Вдвоем они пели и танцевали, поднимая искры, фигуры их двоились, троились от горячего воздуха, и в какой-то момент мне показалось, что их трое, Песий Царь танцует с ними, воскресший, просветленный смертью. Она вымыла из него все темное, дремучее, оставив только чистое свечение силы, и он радовался облегченной душой, и не было распри между ним и Джалилем с Мусой, не было страстей, только безмысленное, бесчувственное существование языков огня ведали эти трое, и огонь не обжигал их – свою часть, свое собственное естество. Огонь в углях был горяч лишь для нас, стоящих поодаль, а сам в себе он был хладен, и хладны были души тех, кто стоял в нем; «дикие гуси», наемники всех войн, Муса и Джалиль отпевали Песьего Царя.
…В поселке на нас смотрели со страхом, кажется, кто-то из охотников, зашедший далеко в тайгу, принес новости о дальнем зареве большого пожара. Мы не раз вымылись по дороге, выкупались в озерах, но времени стирать одежду не было, Марс спешил вернуться и доложиться, и только в поселке я заметил, что камуфляж наш весь в белесых пятнах пепла, словно в бабочках-поденках, одежда пахнет потом и пожаром, пахнет мертвечиной.
Когда мы шли по улице, дворовые псы рычали и забивались глубже в конуру, прятались в поленницы, убегали на зады, на огороды – запах мертвой своры Песьего Царя вселял в них ужас, но жители поселка об этом не догадывались, и им казалось, что псы боятся нас самих.

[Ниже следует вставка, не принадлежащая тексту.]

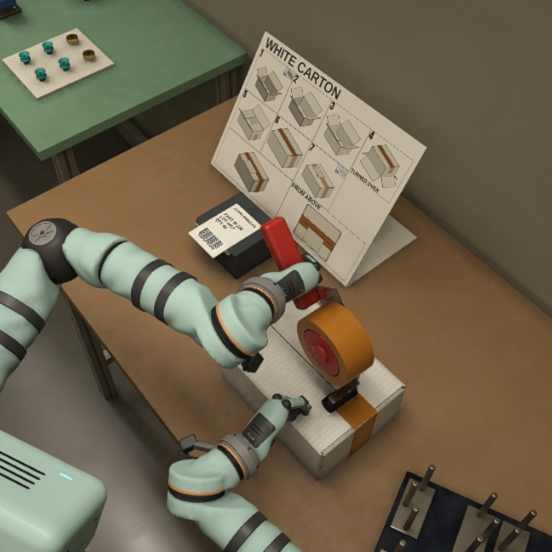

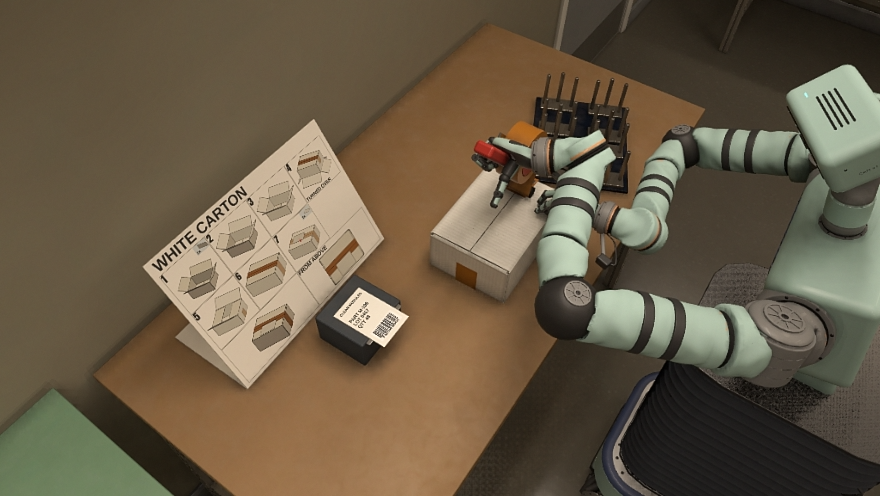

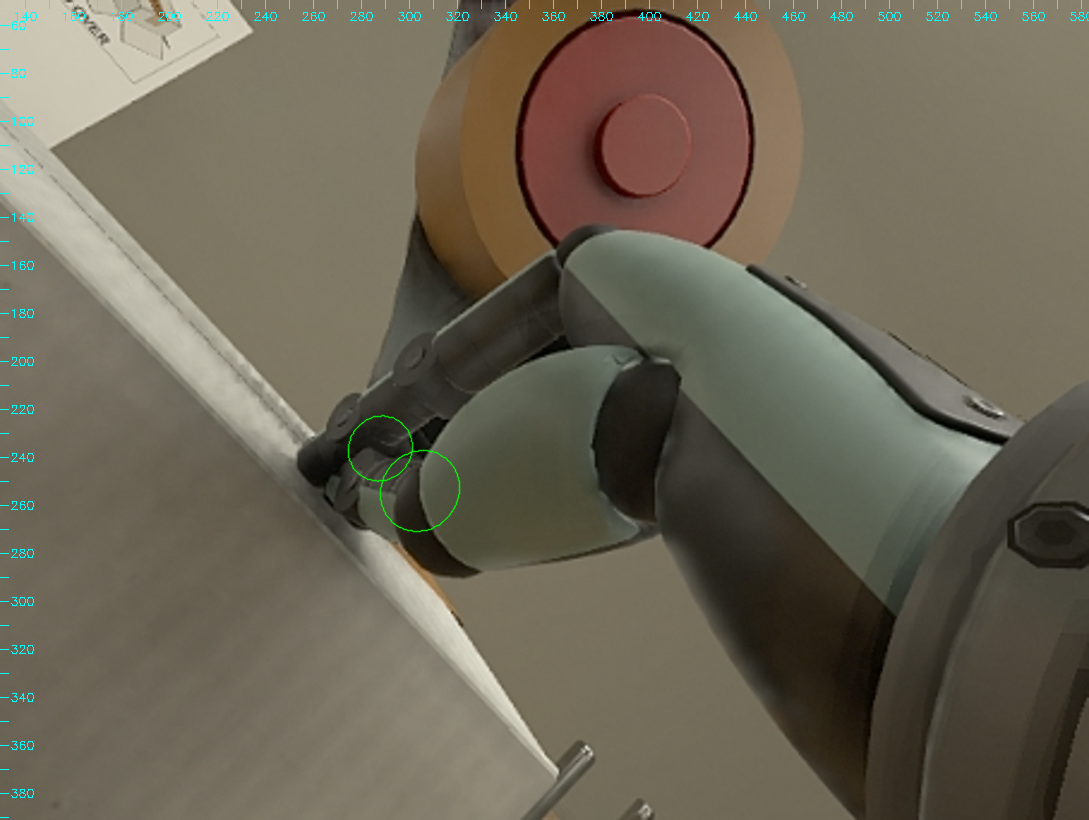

«Не ищи живых, ищи мертвых» – в смерти Песьего Царя и его подруги не было моей прямой вины, я не убивал их, мы вообще никого не убивали, кроме собак, которых, честно говоря, стоило застрелить. Но я чувствовал, что нарушил запрет, данный мне однажды, и моя жизнь теперь связана с Песьим Царем. Бойцы смотрели на меня с уважением, а я мечтал, чтобы все вернулось назад.
Мы разрушили жуткое гнездо, но язык не поворачивался назвать это дело благим. Я ощущал, что все мы повязаны нечаянной смертью властителя псов и наше далекое будущее предопределено тем, что мы совершили здесь, тем, что мы чувствовали, совершая.
В Москву мы вернулись уже после выборов, бесславно, с душком махинаций выигранных Ельциным. Марс попытался заплатить мне, но я не взял денег, хотя и понимал, что этот отказ мало что значит; даже если я никогда впредь не буду работать с Марсом, я уже не вольный стрелок, я привязан к его команде; мы теперь вместе просто в силу того, что сделали.